The announcement of the contest led Soon-Tek Oh, a Korean-born actor who been a founding member of East-West Players, to begin work on a project. While Oh considered himself primarily a performer, he had also trained as a playwright. In 1967, Oh was awarded an MFA in creative writing from UCLA, and his thesis, the Korean War drama Martyrs Can't Go Home, won a Harry Kurnitz Creative Writing Award. Soon after, East-West Players produced Martyrs and another play by Oh with an Asian setting. After these were performed, Oh's colleagues pressed him to write plays on Asian American themes. Living in Los Angeles and working with Japanese Americans, he later recounted, he was absorbed by the stories he heard of the wartime confinement experience, and struck by the public code of silence that still reigned within the community regarding the wartime events. In response, he entitled his play Tondemonai—Never Happen! [Tondemonai is a Japanese expression meaning "unbelievable and absurd."] Oh later recalled that as a Korean he was subjected to hostility and racial slurs from older Japanese Americans for dramatizing the traumatic events.

In early 1970, Oh's play was awarded a first prize in the East-West Players competition, and was set for production, with the playwright's $1,000 prize going for production costs.
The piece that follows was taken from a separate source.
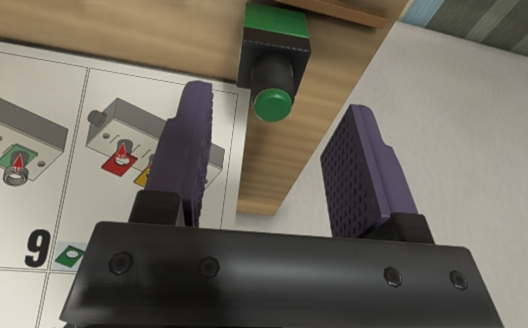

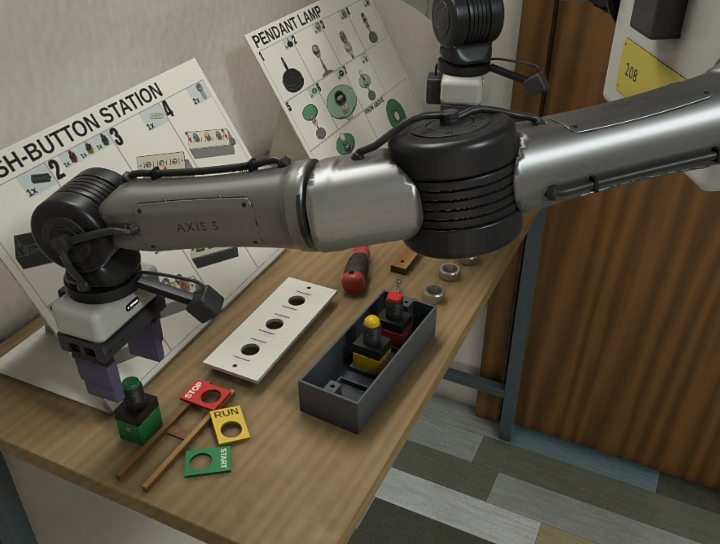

Mako took the lead role of Koji, and was understudied by veteran actor Yuki Shimoda, who replaced him at later performances. East-West veteran Beulah Quo and young Filipino-American actor Alberto Isaac were the costars, and Elizabeth Berger played the pivotal role of Koji's wife. Other cast members included Shizuko Iwamatsu (Mako's wife), Ernest Harada, and John Mamo. Oh signed on to direct. After a rehearsal period in a church basement (according to one story, a church deacon was scandalized when he came upon a rehearsal with two "nearly naked" actors together), Tondemonai opened officially on May 28, 1970, at the Players Lab on Griffith Park Boulevard.

Plot

The action opens in the bunker-like basement room of Koji Murayama, a Kibei former inmate. Koji is awakened from a troubled sleep by Fred Chung (Alberto Isaac), a young third-generation Chinese American whom he has just picked up for sex. After a brief nude scene while he changes clothes, Fred lies down for a smoke with Koji. Fred confesses that Koji's tenderness, plus his vulnerable smile, have won his heart. Koji coldly insults him by offering him money, and tells him to leave. His feelings hurt, Fred stalks off, calling Koji, "Jap!"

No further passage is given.